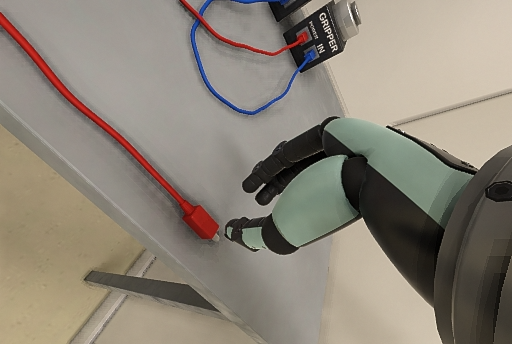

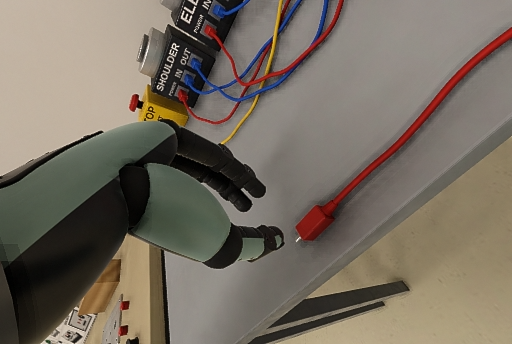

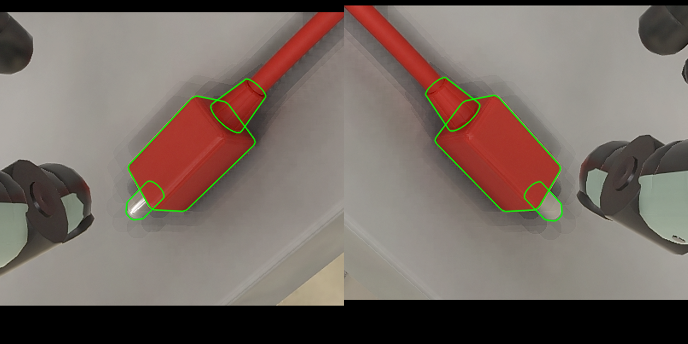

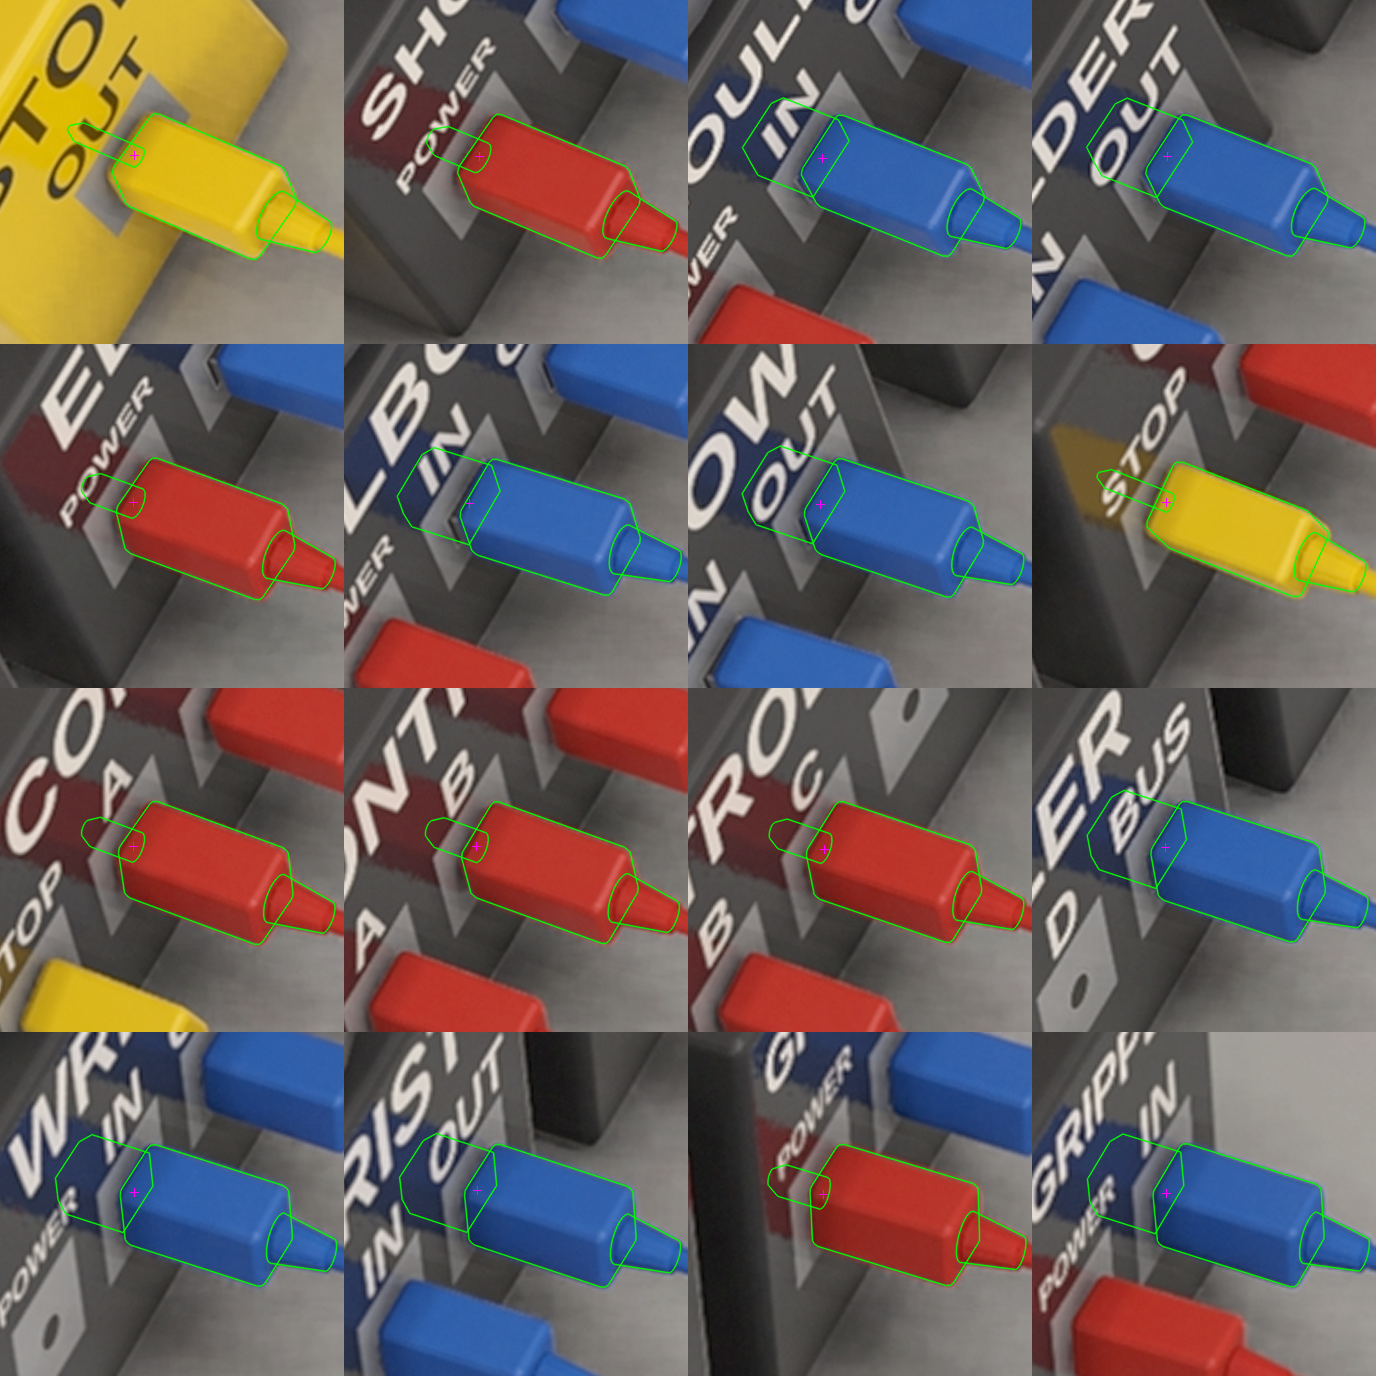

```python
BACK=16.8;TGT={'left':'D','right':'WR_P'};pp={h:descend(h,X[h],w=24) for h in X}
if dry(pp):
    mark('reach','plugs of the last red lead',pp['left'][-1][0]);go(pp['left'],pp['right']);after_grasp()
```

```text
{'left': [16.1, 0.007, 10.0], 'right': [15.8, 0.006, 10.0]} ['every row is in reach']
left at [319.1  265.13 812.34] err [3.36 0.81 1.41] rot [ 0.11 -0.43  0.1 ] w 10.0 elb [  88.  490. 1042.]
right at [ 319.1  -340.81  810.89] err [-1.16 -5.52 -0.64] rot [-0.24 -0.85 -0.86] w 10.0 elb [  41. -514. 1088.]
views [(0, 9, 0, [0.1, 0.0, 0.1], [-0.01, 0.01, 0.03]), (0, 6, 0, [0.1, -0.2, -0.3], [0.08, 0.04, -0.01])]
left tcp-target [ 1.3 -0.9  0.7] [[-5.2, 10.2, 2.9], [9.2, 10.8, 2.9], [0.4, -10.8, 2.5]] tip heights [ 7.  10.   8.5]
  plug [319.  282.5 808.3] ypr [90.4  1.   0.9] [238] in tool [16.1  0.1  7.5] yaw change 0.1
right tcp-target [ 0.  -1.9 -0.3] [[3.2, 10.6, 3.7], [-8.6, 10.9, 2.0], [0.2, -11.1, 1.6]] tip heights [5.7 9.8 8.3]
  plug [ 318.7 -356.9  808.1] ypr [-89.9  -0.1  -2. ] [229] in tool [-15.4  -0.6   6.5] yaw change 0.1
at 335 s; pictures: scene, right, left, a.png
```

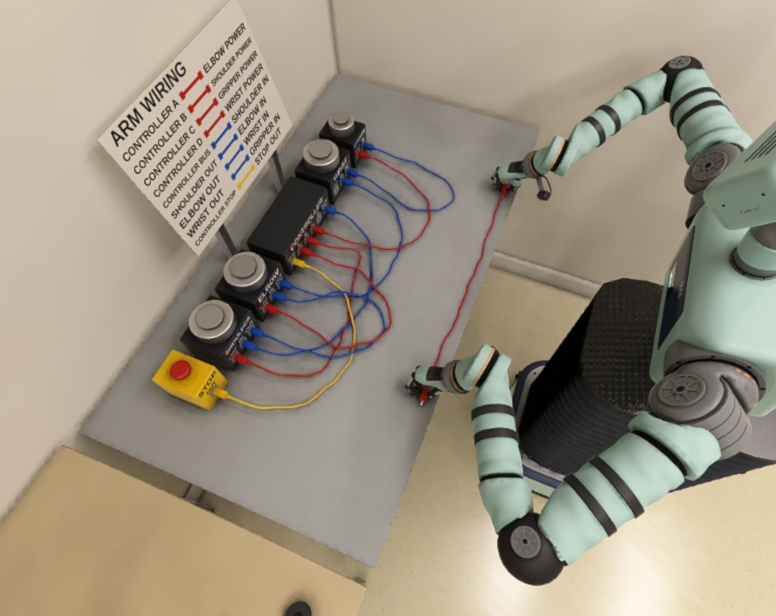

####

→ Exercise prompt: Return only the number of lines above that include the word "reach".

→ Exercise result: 2